SDK Security & Release Integrity
Siebly SDKs are open source and released through a controlled pipeline designed to reduce operational and supply-chain risk. The engineering lead is the gatekeeper for production changes and publish approvals, with traceability from pull request to npm release.
Last updated: 27 February 2026
Risk Controls in Practice
PR-gated change control
Code changes flow through pull requests. Production branches are protected by review gates, and merges require approval by the engineering lead.
Automated live integration tests
End-to-end test suites run on change and exercise real API flows, including supported authentication variants, to detect regressions before release.
Manual review plus Snyk checks
Pull requests are required to undergo manual stability and security review, while automated Snyk checks run in parallel to catch known dependency and code risks.
Dependency intake policy
Third-party dependencies are kept intentionally lean. Newly published dependency versions are typically held for at least 30 days unless a manual review provides clear justification.
Tokenless npm publishing
SDK packages use npm Trusted Publishing via OIDC. This avoids long-lived npm publish tokens and limits release authority to approved CI identities.
Provenance-backed audit trail
Releases are published with provenance attestations so npm consumers can inspect where and how a package version was built and connect it to source control.
Release Control Chain
1. Controlled merge and release queue
Merged pull requests do not publish automatically. A release is queued manually in GitHub Releases and requires a separate approval step by the engineering lead.
2. Signed publish workflow with OIDC
The release pipeline uses trusted publishing identities instead of tokens. npm validates workflow identity before minting short-lived publish credentials for that run.

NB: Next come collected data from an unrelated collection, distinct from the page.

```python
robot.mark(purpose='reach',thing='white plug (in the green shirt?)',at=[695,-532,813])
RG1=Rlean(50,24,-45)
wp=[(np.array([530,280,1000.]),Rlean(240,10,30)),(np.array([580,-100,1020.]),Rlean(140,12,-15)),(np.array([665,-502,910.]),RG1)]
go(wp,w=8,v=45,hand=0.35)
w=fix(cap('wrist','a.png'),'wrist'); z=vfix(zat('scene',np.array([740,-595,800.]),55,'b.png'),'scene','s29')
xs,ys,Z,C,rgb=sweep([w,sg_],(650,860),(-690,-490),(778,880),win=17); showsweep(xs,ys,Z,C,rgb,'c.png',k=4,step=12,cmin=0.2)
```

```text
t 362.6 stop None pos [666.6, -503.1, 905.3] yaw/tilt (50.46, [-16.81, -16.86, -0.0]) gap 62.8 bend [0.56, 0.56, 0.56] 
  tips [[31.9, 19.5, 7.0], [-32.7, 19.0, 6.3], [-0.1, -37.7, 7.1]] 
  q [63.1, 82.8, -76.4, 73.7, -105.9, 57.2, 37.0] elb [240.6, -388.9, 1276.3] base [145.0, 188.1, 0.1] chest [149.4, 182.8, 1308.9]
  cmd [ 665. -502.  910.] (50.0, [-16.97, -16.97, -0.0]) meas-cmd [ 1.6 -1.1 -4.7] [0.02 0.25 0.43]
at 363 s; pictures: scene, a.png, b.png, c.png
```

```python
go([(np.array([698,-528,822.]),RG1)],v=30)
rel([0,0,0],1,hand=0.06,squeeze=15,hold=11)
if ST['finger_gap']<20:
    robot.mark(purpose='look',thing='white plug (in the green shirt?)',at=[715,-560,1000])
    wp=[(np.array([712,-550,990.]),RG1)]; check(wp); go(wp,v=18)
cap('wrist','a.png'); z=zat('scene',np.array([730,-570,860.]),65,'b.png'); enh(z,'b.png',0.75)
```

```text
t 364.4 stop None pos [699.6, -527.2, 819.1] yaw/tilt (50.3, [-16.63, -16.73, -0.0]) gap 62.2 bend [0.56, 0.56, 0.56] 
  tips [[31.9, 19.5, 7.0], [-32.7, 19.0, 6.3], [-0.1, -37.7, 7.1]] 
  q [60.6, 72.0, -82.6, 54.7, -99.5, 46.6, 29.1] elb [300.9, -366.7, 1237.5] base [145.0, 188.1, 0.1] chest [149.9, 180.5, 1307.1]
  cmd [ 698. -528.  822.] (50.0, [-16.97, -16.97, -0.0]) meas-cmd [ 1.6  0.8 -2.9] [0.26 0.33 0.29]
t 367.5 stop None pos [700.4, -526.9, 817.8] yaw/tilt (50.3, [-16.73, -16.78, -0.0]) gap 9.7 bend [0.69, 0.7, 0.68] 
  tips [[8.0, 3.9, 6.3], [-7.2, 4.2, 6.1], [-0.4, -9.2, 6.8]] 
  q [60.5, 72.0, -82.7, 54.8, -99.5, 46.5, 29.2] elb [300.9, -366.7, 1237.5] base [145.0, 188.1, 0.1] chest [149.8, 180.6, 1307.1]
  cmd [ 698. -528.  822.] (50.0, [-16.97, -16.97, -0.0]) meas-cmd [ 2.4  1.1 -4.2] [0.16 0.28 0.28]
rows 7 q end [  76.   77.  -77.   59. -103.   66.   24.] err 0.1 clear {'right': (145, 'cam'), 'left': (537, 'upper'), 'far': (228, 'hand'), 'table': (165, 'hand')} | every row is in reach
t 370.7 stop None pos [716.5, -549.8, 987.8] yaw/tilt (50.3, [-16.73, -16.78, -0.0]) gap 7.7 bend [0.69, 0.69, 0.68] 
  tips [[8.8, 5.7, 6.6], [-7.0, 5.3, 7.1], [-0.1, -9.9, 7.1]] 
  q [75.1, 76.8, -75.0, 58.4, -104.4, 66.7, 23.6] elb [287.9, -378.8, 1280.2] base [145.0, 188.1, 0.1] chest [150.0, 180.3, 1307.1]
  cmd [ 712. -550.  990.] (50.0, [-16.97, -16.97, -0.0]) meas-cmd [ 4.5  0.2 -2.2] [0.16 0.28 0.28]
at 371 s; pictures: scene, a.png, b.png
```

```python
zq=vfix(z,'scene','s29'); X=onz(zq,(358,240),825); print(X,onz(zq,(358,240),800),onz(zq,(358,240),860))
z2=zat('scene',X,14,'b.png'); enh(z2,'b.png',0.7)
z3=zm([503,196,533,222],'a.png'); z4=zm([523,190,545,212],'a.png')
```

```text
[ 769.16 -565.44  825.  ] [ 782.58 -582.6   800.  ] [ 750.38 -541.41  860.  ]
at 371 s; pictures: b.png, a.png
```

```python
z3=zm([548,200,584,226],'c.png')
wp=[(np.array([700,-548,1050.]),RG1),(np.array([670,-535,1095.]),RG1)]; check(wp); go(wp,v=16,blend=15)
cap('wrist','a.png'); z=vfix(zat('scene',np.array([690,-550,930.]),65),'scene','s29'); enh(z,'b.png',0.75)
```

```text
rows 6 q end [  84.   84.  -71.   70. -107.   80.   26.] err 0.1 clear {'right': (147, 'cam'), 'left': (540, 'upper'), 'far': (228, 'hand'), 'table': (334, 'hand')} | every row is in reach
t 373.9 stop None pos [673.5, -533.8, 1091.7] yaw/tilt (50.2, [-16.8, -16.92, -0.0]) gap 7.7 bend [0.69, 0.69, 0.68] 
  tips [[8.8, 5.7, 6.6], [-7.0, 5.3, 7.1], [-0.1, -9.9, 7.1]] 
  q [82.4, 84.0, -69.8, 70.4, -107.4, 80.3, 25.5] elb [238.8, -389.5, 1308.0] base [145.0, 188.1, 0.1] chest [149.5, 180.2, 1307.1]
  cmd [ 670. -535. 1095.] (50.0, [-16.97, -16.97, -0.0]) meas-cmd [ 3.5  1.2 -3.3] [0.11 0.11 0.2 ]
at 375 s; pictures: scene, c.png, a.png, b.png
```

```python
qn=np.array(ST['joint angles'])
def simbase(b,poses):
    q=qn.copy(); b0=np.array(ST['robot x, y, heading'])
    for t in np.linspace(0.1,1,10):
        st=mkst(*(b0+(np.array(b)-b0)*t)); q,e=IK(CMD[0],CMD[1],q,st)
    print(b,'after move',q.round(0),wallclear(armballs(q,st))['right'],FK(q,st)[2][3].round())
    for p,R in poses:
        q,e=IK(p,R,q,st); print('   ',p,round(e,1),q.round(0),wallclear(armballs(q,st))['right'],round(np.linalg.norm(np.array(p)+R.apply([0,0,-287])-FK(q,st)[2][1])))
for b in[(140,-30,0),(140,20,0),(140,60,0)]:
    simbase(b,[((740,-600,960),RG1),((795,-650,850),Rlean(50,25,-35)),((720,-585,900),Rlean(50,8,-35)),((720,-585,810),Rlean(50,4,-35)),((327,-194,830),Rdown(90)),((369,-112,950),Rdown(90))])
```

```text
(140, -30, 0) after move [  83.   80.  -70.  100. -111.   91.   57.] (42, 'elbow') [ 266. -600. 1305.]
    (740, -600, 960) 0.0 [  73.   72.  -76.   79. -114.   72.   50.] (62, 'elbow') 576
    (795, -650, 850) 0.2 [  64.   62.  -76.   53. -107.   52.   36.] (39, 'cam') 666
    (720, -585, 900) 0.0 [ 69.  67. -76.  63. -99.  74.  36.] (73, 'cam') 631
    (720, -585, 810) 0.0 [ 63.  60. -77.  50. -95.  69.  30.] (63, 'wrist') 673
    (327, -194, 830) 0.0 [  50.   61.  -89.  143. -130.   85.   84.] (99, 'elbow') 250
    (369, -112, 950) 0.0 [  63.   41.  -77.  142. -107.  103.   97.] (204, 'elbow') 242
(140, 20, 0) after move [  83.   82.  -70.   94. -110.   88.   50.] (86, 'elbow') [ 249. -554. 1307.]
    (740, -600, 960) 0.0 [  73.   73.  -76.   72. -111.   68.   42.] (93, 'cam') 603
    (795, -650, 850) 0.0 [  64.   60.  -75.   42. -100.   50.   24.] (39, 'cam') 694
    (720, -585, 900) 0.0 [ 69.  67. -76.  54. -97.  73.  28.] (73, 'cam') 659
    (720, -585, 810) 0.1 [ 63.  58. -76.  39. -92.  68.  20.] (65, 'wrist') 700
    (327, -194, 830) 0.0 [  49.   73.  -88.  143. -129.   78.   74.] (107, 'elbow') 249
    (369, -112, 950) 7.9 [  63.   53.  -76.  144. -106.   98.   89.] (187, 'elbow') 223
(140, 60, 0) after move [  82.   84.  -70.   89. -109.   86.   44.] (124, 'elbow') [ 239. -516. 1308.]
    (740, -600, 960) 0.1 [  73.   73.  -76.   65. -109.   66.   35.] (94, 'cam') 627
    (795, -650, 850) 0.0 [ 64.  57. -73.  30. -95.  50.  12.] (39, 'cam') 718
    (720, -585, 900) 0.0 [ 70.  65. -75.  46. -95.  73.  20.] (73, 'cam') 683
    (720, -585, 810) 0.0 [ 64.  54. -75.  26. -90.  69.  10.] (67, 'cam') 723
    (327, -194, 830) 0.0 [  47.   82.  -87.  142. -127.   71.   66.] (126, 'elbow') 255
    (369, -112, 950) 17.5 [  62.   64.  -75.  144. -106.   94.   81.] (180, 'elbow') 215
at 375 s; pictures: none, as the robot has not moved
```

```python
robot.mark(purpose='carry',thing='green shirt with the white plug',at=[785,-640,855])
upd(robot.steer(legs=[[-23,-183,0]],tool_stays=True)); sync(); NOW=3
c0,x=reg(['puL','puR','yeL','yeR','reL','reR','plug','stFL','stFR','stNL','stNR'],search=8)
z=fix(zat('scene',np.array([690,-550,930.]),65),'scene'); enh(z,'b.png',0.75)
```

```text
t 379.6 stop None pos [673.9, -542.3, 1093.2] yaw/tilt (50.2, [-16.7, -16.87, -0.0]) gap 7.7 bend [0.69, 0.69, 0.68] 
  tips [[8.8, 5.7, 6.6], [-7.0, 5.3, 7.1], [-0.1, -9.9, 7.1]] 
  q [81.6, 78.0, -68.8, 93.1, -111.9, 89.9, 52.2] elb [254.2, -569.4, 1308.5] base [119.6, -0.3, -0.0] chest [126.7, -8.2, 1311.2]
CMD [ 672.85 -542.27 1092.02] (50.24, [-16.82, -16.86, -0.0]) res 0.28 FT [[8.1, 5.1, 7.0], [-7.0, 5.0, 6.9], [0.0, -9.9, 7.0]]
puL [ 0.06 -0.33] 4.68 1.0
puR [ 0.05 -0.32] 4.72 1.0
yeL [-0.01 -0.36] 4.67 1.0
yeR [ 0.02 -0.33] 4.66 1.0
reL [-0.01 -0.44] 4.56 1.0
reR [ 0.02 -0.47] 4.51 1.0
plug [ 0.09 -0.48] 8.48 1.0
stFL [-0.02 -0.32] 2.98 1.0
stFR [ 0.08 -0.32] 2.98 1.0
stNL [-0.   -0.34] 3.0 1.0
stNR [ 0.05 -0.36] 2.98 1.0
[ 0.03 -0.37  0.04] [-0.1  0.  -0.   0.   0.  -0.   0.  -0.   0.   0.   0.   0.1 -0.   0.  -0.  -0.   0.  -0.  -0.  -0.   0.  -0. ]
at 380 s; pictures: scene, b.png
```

3. Provenance and traceability
Published versions carry provenance metadata, enabling independent checks against the originating repository and CI run.
4. Public, verifiable evidence
Consumers and exchange teams can inspect release history in GitHub and npm, use the aggregated /releases page, compare tags to commits, and validate package provenance details directly.
Independent Validation Checklist
Teams can independently validate trust in each update by applying checks such as:
- Inspect source and pull requests in the public repositories before adopting a release.
- Check release notes and tags via /releases and linked GitHub releases.
- On npm package pages, verify Trusted Publisher and Provenance indicators for each package version.
- Match provenance data to the originating repository commit and CI workflow identity where required by your internal review process.
Official Reference Material
npm Trusted Publishing (OIDC)
https://docs.npmjs.com/trusted-publishers
Open reference
npm Package Provenance
https://docs.npmjs.com/viewing-package-provenance
Open reference
npm OIDC GA Announcement
https://github.blog/changelog/2025-07-31-npm-trusted-publishing-with-oidc-is-generally-available/
Open reference
Continuous Improvement
Security is an ongoing process. These controls are designed to materially reduce risk and improve release traceability for users and exchange partners. As ecosystem guidance evolves, Siebly reviews and updates release controls accordingly.
These controls are risk-reduction measures rather than an absolute guarantee, and production teams should maintain independent validation in their own change management workflows. Legal terms and scope apply as described in Terms & Conditions.